This morning’s panellists at the Covid-19 Communication Centre will address the issue of e-learning development by the education ministry.

From left: The panelists are deputy information minister Emma Theofelus (moderator), Namibia College for Opening Learning (Namcol) deputy curriculum development director Jan Nitschke and education ministry information technology deputy director Johan van Wyk.
Photo: Charmaine Ngatjiheue

Nitschke says distance education students are more advantaged than full-time students as they receive all study material when they register. He said face-to-face classes have been disrupted, but Namcol has seen to it that learning sessions reach students. He said they can listen to sessions on radio and access information on their website.

Speaking on e-learning, Van Wyk said it is not something new and the ministry introduced it in 2010 already.

Jan Nitschke

He said schools have been encouraged to use technology in class.

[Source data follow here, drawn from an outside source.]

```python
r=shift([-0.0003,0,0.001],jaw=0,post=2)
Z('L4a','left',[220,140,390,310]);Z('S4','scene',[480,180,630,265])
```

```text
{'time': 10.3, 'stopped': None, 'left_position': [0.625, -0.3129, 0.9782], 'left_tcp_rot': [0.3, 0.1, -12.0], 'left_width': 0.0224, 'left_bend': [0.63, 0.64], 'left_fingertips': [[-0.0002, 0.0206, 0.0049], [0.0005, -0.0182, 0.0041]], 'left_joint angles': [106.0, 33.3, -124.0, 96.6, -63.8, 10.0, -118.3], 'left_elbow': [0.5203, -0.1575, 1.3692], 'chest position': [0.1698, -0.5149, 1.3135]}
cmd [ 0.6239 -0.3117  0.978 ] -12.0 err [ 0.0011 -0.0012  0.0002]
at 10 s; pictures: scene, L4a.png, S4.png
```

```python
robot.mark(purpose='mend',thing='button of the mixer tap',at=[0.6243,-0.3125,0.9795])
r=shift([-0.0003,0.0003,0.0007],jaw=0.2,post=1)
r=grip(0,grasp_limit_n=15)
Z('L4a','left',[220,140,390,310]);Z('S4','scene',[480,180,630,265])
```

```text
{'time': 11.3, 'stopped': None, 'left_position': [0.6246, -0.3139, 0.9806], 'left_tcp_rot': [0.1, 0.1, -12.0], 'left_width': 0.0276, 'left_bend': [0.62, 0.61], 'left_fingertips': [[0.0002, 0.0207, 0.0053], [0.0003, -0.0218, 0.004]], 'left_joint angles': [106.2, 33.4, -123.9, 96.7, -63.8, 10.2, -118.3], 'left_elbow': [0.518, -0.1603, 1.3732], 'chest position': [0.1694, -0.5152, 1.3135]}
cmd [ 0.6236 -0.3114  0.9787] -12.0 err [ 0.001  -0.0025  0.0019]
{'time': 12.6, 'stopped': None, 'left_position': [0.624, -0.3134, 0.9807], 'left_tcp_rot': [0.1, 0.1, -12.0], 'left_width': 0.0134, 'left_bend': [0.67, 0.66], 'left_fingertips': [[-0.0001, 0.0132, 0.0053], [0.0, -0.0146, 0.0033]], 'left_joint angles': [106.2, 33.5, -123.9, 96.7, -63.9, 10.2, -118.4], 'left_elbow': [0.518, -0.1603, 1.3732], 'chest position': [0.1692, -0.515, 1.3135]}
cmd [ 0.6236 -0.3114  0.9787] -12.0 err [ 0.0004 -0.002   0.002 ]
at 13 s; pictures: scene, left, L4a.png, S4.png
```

Despite this, internet in schools is a challenge, as well as students with no or limited access to technology.

As a result of the Covid-19 pandemic, he said students have been struggling to access study material.

Nitschke said e-learning is still a challenge for students, because without devices they would have no access to study material. “It’s time we make resources available in rural areas to ensure everyone has access to online learning,” he said.

He said printing material and offline resources is an option for students with no access to online learning.
He said Namcol is using its multimedia platform to disburse study material.

Namcol’s deputy director said the centre has always embraced e-learning and rolled out the initiative in 2012. He said Namcol then started making study material accessible online, and anyone who wishes to access the information for free can do so on the website.

He said the centre was heeding the government’s call to accelerate e-learning, but there is a need for the support of all teachers to help develop resources.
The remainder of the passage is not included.